OPGAVEN §4 Vlakke figuren                                                                                                           

 

Bij dit onderdeel zijn er in totaal 6 opgaven

 

 29  Vlakke figuren

Bekijk de eigenschappen van de belangrijkste vlakke figuren.

a Welke eigenschappen heeft een vierkant? Teken er één.

zijden: … hoeken: … diagonalen: …

b Welke eigenschappen heeft een rechthoek? Teken er één.

zijden: … hoeken: … diagonalen: …

c Welke eigenschappen heeft een parallellogram? Teken er één.

zijden: … hoeken: … diagonalen: …

d Welke eigenschappen heeft een ruit? Teken er één.

zijden: … hoeken: … diagonalen: …

e Welke eigenschappen heeft een vlieger?
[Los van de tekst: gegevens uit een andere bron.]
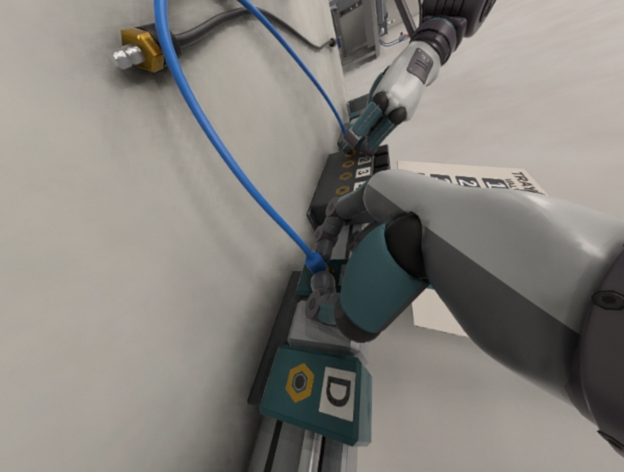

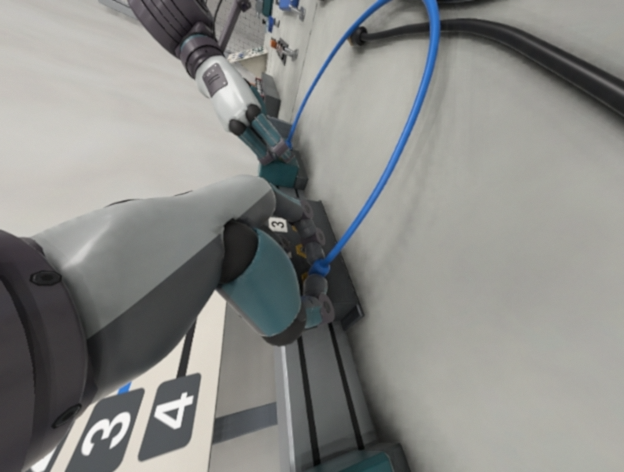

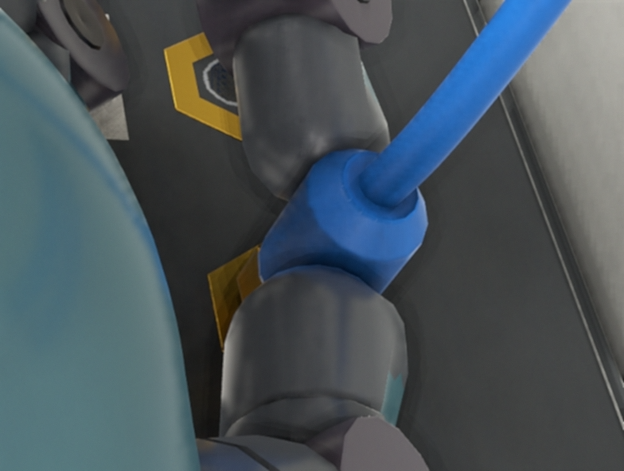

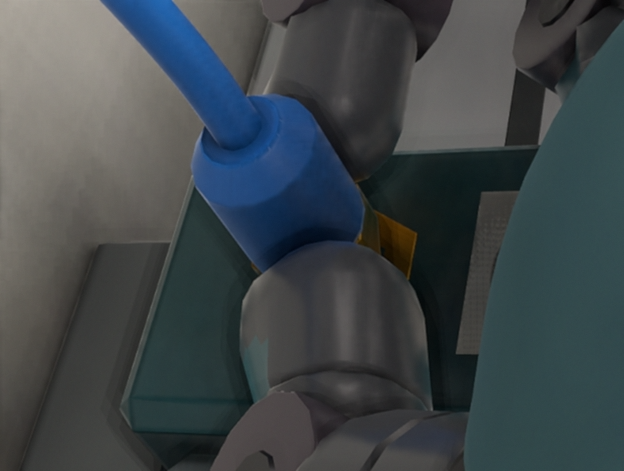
Teken er één.

zijden: … hoeken: … diagonalen: …

 

 30  Voorbeeld 1

In Voorbeeld 1 zie je een vlakvulling.

Maak op een groter stuk roosterpapier

deze vlakvulling met vliegers.

 

 

 

 

 31  Kernopgave

Je ziet op je werkblad zes vlakke figuren op een rooster.

a Schrijf bij elke figuur de juiste naam.
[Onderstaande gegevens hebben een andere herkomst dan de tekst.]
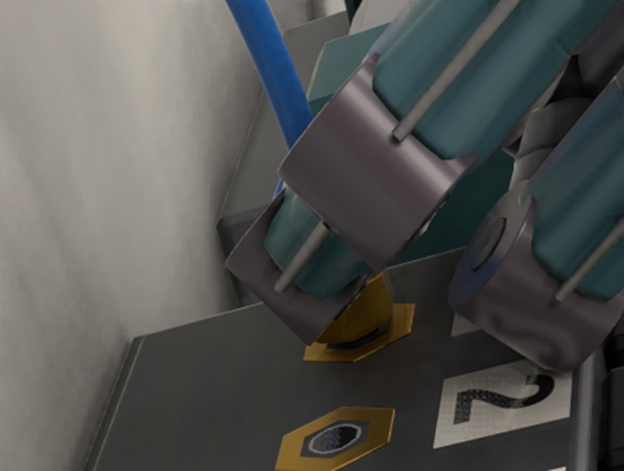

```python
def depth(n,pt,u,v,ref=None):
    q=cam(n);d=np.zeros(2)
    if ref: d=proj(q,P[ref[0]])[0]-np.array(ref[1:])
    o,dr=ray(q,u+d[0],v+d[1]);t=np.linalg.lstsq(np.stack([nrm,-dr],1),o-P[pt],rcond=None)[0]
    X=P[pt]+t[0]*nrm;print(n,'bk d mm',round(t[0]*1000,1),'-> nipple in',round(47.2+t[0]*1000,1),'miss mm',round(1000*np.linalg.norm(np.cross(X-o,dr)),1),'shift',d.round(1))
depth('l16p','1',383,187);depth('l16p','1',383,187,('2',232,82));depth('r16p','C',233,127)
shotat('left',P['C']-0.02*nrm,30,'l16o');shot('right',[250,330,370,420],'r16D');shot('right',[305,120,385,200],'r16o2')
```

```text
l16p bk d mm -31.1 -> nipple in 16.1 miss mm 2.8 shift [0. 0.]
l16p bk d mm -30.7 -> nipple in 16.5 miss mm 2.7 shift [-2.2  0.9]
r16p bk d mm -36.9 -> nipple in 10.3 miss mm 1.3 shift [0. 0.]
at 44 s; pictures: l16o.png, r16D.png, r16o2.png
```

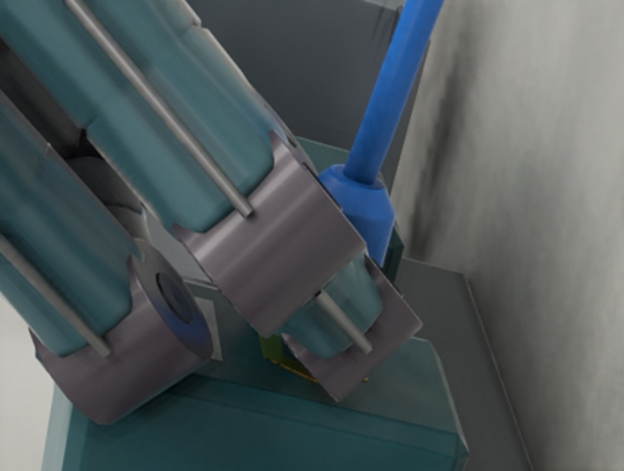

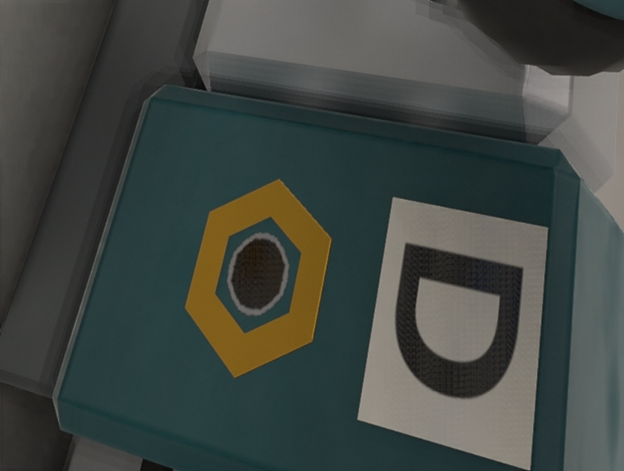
b Teken in elke figuur de diagonalen.

c Geef in elke figuur met behulp van tekentjes (zie Uitleg) bij de diagonalen
aan welke hoeken recht zijn en welke lijnstukken gelijk zijn.

d Welke figuur heeft geen diagonalen?

e Bij welke figuren zijn de diagonalen even lang?

 

 32  Je ziet een ruit.

a Zet de letters A tot en met D bij de hoekpunten.
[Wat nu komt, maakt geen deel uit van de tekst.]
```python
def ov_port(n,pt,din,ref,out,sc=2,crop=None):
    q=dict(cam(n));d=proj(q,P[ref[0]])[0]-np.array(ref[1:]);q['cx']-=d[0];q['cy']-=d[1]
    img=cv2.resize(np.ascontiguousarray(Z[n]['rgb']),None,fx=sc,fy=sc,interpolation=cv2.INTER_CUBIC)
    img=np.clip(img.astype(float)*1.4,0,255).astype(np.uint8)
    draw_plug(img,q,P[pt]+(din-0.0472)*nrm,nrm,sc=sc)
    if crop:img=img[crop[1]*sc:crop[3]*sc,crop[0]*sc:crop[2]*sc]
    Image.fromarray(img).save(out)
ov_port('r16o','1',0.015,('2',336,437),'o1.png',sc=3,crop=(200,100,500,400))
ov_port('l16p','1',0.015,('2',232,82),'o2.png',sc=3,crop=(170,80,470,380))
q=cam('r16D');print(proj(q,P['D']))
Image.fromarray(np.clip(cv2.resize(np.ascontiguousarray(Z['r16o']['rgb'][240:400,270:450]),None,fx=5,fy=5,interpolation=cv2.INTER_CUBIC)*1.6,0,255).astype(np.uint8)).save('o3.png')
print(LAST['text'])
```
b Teken de diagonalen van de ruit en zet S bij het snijpunt van de diagonalen.

c Welke lijnstukken zijn de diagonalen?

d Zijn de diagonalen even lang?

e Staan de diagonalen loodrecht op elkaar?

 

 

 33  A en B zijn hoekpunten van vierkant ABCD.

a Teken vierkant ABCD.

b AC en BD zijn de diagonalen van het vierkant. Ga na dat ze even lang zijn

en dat ze loodrecht op elkaar staan.

c P, Q en R zijn hoekpunten van ruit PQRS.

Teken ruit PQRS.

d Ga na dat ook in deze ruit de diagonalen loodrecht op elkaar staan.

 

 

 

 

 

 34  Teken een vlieger met diagonalen die allebei 4 cm lang zijn.

Je vlieger mag geen ruit worden!

Hebben jullie allemaal dezelfde vlieger?